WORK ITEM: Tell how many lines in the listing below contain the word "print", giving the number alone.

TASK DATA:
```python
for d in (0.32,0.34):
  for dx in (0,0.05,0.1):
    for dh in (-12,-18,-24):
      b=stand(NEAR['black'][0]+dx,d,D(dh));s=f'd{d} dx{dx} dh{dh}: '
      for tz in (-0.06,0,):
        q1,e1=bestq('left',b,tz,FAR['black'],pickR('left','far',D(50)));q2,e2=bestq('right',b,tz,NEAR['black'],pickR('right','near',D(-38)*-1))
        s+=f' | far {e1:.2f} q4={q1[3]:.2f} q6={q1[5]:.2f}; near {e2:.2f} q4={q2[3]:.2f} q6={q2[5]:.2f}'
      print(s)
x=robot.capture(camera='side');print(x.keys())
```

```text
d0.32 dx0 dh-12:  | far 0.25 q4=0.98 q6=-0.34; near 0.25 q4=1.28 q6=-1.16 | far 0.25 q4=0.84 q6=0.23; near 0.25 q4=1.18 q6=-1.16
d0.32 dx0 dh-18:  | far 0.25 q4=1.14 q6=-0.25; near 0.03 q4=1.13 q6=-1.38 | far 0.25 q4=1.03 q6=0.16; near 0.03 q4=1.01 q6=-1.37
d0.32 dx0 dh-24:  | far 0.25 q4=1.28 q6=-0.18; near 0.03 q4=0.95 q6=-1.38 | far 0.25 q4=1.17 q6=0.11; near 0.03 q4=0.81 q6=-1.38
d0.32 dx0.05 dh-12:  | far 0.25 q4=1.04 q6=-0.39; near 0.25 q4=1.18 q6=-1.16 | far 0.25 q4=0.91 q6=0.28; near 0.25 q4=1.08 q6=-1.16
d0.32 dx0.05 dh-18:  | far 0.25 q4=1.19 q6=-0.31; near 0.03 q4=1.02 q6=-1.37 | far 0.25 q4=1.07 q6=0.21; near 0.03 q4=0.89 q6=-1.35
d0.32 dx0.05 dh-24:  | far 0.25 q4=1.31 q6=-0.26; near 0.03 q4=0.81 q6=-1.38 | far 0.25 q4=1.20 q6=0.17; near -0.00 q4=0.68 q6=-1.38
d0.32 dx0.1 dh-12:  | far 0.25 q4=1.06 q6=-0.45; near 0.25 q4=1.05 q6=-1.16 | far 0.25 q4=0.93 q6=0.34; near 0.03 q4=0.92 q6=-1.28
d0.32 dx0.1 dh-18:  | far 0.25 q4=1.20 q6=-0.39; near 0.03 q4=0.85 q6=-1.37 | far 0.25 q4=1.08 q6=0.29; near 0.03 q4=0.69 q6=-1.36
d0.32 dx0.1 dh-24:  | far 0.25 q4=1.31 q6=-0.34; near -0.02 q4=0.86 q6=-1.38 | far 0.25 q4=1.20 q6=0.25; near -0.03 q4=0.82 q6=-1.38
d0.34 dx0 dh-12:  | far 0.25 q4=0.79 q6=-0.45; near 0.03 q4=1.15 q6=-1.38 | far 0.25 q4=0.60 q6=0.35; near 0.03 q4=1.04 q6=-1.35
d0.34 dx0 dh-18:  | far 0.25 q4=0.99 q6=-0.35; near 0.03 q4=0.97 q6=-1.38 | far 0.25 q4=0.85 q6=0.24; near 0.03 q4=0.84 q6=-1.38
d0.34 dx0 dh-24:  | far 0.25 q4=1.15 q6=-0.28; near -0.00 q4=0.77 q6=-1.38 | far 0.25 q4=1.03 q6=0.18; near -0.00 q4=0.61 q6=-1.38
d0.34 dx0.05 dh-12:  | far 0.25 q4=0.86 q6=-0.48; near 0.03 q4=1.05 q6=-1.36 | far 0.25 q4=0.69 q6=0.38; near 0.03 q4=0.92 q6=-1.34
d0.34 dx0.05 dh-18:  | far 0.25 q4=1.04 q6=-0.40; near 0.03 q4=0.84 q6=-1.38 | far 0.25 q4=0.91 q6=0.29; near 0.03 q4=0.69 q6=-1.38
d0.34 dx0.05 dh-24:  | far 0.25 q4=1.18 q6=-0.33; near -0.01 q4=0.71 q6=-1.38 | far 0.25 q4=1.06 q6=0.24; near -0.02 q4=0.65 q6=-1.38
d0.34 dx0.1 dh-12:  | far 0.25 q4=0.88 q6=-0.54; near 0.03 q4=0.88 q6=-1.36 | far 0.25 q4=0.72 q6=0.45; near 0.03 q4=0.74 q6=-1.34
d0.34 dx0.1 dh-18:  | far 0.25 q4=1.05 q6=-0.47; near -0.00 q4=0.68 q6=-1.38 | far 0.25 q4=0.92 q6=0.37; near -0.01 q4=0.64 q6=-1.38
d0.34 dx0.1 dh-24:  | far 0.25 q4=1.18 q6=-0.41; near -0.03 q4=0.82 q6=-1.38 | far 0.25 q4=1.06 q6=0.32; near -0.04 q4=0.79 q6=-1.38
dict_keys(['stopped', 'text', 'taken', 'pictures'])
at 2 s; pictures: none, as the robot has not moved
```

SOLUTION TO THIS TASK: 2